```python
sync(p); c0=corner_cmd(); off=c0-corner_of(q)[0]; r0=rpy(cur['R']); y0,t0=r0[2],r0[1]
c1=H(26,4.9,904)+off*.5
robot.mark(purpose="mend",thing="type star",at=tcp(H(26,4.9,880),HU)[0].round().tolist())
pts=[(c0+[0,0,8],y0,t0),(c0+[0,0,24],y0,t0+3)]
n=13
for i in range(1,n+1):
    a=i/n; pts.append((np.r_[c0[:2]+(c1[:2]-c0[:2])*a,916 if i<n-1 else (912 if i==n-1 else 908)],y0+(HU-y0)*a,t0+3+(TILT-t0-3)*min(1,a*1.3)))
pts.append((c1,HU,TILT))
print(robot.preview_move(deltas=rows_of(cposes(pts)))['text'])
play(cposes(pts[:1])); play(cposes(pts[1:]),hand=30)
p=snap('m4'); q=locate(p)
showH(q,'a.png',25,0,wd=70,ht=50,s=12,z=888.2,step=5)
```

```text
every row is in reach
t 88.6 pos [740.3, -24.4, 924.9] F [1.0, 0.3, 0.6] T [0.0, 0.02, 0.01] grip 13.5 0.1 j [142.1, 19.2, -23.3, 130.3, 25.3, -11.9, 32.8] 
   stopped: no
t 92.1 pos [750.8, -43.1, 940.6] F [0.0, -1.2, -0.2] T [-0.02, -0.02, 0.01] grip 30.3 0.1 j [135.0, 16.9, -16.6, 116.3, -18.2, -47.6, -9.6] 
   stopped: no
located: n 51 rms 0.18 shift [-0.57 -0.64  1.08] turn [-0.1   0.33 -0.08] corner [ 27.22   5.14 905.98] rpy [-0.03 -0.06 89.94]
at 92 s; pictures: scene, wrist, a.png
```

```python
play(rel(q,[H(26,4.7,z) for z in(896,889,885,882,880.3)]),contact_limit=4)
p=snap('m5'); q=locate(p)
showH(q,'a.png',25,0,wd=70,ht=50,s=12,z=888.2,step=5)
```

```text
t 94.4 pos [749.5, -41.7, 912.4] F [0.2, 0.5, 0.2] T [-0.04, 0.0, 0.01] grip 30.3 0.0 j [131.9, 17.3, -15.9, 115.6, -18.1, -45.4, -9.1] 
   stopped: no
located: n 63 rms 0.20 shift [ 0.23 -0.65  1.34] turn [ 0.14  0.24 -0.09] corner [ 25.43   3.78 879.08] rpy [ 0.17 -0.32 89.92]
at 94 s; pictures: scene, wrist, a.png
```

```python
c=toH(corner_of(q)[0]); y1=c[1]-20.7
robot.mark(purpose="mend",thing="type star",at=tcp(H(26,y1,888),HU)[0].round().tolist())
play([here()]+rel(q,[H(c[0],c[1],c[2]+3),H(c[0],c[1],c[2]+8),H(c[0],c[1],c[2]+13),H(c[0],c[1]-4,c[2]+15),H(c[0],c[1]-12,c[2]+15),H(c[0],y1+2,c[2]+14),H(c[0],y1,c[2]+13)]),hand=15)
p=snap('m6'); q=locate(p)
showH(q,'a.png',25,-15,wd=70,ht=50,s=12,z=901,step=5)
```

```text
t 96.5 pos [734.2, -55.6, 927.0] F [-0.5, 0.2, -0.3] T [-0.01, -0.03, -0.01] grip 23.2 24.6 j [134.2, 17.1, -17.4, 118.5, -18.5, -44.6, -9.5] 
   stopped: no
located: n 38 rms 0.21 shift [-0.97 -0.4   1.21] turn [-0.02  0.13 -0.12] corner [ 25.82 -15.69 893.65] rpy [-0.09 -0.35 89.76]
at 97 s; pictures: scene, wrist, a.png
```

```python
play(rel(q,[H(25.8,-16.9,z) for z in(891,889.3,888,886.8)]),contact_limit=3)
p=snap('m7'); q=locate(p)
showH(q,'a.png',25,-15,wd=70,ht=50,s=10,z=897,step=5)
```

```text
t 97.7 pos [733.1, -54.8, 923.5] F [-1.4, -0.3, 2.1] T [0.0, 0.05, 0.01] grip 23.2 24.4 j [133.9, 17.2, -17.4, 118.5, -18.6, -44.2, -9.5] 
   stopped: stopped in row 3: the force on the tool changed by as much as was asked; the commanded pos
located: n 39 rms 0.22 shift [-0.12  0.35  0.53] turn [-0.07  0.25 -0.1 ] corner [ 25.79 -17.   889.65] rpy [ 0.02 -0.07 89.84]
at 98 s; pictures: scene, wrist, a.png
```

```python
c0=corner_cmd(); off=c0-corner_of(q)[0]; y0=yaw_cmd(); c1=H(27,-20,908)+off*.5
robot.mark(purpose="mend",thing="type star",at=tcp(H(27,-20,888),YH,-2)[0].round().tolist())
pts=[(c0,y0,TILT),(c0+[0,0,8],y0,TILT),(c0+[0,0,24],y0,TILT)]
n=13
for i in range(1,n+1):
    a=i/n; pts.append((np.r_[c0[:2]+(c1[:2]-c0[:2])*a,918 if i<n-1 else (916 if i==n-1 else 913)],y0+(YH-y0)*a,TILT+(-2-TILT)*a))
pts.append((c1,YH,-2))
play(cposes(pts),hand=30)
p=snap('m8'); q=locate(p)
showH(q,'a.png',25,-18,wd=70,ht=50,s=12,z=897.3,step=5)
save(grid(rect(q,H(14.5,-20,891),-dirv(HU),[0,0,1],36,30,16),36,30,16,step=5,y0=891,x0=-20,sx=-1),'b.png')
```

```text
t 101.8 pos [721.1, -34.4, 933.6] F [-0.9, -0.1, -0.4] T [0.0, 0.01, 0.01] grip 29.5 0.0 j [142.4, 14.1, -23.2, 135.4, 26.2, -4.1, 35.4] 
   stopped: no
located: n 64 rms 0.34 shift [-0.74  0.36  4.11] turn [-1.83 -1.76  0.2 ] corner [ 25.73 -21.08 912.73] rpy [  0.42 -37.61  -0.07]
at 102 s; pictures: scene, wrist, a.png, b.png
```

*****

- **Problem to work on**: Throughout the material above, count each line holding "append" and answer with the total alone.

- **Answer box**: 4